La materia de la isla


Santiago Gil  //

 

Todos cambiamos el paisaje que nos rodea. Desde que lo miramos ya lo estamos inventando de otra manera diferente, pero también cuando movemos una pequeña piedra o dejamos nuestras huellas en un camino polvoriento.


El paisaje ya estaba antes de que llegáramos, y ya era bello porque es siempre bello lo que la naturaleza crea siguiendo sus ciclos milenarios. Cuando talas un árbol dejas un hueco de ausencia en medio de la nada, y si matas un pájaro estás cercenando esa armonía que se viene repitiendo desde mucho antes de que llegáramos los humanos a poblar el planeta.


Hay personas que sí son capaces de embellecer aún más lo que ya era hermoso, y una de ellas era César Manrique, quizás porque su esencia era pura naturaleza, como esa arena de la caleta de Famara que siempre recordaba cuando le preguntaban por la infancia y los juegos. César jugó toda su vida a volver más bello lo que le rodeaba. 


A veces imagino cómo serían estas islas si se multiplicaran los César Manrique por todas partes; pero estas islas, en lugar de artistas y de defensores del medio ambiente, vio multiplicarse la especulación, el ladrillo y la corrupción urbanística, y ahora, al paso de los años, vemos que ya hay paisajes perdidos para siempre, incluso allí donde Manrique demostró que se podía construir integrando la arquitectura con los colores y las formas de la tierra. Siempre he admirado profundamente a César Manrique, y siempre es una de mis referencias cuando me preguntan sobre el paisaje y el desarrollo turístico de Canarias. 

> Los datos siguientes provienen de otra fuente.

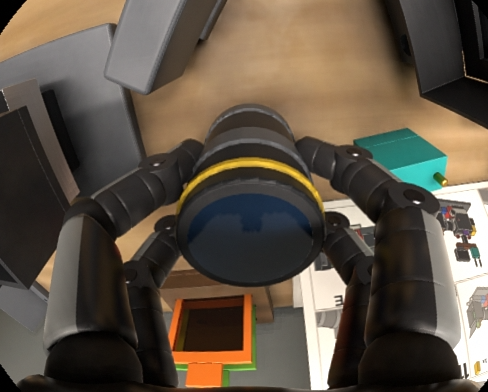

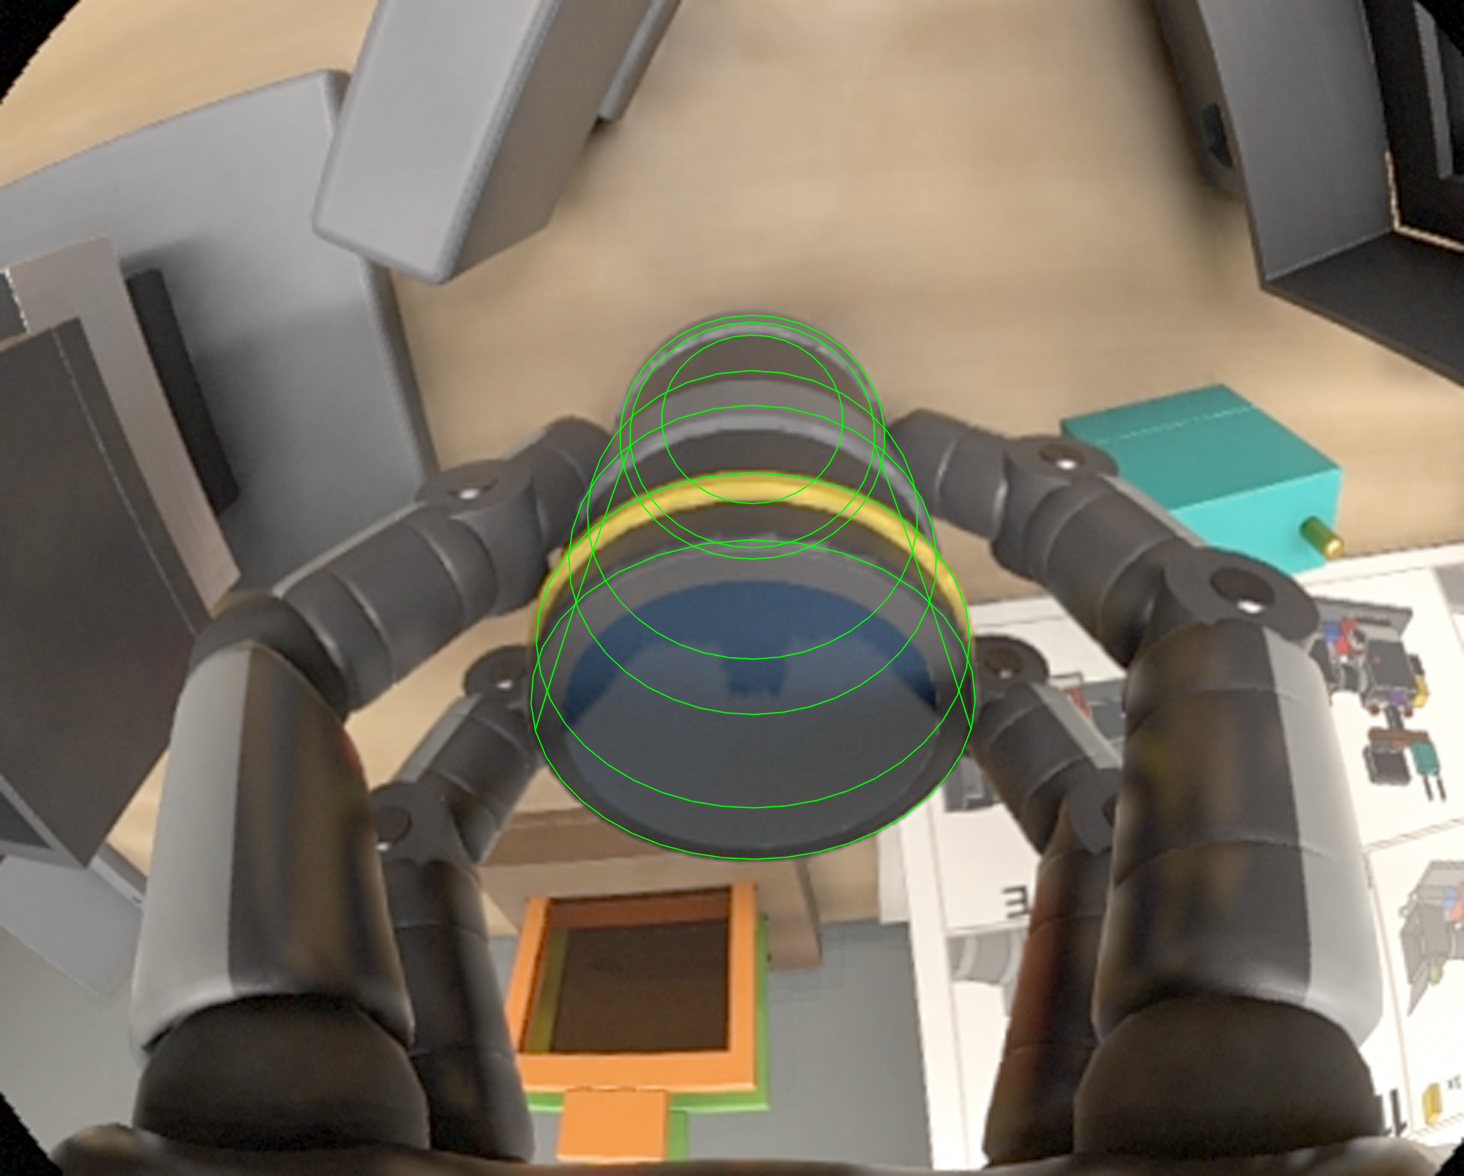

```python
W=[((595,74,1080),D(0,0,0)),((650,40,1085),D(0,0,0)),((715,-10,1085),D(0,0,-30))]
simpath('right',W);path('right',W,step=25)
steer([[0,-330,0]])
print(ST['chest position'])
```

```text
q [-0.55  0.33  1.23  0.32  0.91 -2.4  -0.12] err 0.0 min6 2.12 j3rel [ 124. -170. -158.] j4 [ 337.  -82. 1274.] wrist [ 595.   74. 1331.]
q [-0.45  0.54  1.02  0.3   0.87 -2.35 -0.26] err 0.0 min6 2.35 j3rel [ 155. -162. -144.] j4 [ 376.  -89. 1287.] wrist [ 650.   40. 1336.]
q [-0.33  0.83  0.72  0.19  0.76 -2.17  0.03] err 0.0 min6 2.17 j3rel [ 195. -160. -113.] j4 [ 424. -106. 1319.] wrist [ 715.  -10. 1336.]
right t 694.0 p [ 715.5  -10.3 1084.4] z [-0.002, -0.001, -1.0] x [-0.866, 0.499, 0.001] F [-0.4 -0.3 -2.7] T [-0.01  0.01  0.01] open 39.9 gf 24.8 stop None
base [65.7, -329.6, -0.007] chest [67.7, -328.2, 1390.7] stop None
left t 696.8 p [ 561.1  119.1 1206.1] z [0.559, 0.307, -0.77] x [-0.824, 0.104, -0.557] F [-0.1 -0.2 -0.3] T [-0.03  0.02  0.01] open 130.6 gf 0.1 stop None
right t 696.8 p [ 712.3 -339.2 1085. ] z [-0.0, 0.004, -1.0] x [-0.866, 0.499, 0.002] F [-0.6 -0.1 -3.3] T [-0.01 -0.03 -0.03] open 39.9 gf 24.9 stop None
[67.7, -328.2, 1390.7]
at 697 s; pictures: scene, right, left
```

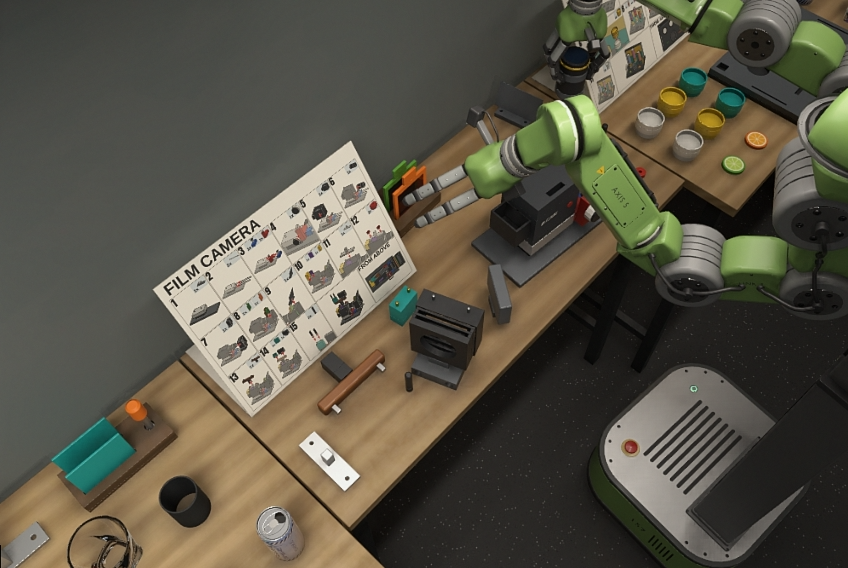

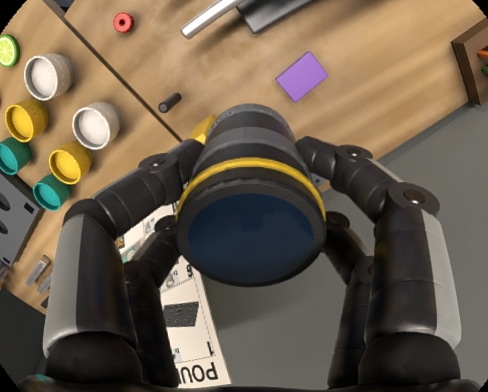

Si seguimos su estela aún tendremos futuro, sobre todo en las islas y en los espacios a los que no llegó esa locura constructora que alicataba las montañas y sembraba el hormigón en cualquier parte como quien extiende una lava que no se parece nada a la lava que luego se vuelve malpaís, roca negra de la playa, arena o tubo volcánico por el que a veces uno tiene la impresión de que puede llegar al otro lado de la existencia.

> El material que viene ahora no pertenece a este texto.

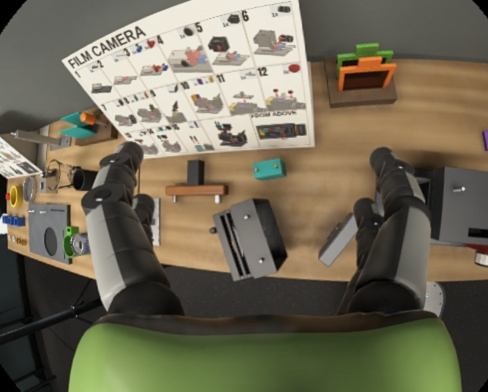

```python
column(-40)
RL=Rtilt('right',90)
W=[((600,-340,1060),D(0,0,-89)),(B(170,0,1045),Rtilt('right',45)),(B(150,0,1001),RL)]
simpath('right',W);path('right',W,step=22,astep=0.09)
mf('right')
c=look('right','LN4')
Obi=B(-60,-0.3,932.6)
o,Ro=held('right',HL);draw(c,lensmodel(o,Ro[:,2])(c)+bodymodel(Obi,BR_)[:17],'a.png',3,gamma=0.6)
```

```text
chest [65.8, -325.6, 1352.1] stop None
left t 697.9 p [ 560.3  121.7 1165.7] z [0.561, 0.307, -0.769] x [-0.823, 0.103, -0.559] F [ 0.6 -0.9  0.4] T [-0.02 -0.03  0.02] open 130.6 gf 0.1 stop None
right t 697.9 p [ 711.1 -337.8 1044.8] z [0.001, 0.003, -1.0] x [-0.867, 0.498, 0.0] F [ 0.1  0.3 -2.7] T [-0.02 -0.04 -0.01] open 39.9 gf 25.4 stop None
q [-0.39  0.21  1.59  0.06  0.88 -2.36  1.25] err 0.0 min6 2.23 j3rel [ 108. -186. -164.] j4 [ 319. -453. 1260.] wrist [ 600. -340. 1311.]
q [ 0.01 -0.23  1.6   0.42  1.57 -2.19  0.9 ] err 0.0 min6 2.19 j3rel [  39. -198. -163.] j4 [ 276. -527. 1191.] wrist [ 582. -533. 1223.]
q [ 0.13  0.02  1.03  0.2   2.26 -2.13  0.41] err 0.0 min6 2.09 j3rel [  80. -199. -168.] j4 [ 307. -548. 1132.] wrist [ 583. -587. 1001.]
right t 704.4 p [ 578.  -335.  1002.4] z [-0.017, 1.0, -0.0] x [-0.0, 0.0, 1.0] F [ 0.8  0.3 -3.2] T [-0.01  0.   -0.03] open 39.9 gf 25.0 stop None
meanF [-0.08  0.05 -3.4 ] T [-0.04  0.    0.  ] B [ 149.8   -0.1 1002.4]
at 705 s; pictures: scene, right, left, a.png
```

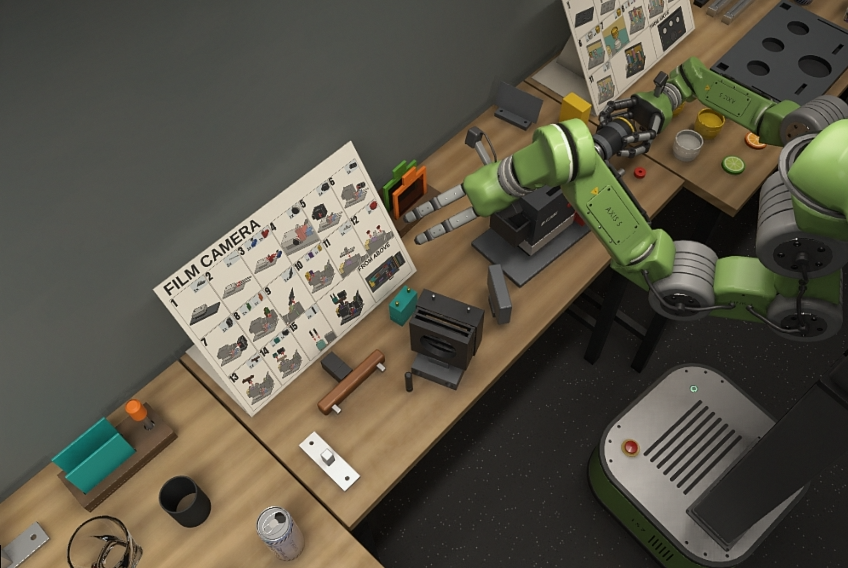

Los aniversarios sirven para retomar ideas y para rescatar del olvido a quienes trataron de dejar un mundo mucho mejor que el que encontraron. César salió de las islas, recorrió el mundo, aprendió, buscó en todos los caminos del arte, y un día, después de engrandecer su pensamiento y su perspectiva viajando y creando donde estaba el centro del arte, se dio cuenta de que era la materia de su propia isla la que mejor se ajustaba a sus sueños. 


Y nosotros, después de tantos años sin escucharle y sin verle, queremos agradecerle su clarividencia, su compromiso con el paisaje y esa estética que reinventó una isla que no se creía tan bella hasta que él llegó y nos enseñó el alma de la lava y toda la energía que llevaba dentro. Así son las islas si aprendemos a mirarlas con los ojos de César Manrique, y ese debería de ser nuestro gran homenaje a un artista que cambió nuestra manera de concebir la naturaleza. 


Siempre que voy a Lanzarote intento acercarme a su tumba en el cementerio de Haría. Esa tumba la diseñó él mismo y es el único enterramiento que conozco que no transmite tristeza, ni tampoco el fracaso de la vida. Una piedra sencilla, un cactus, una palmera y el negro picón que resalta ante el azul del cielo y el blanco de los muros y de las casas. 


Todo lo que allí dejó parece que sigue vivo. Y así debería ser. Escuchemos siempre su voz entre el estruendo de las olas de Famara. Ya todo lo dijo. Somos nosotros los que hemos traicionado su espíritu y su enseñanza.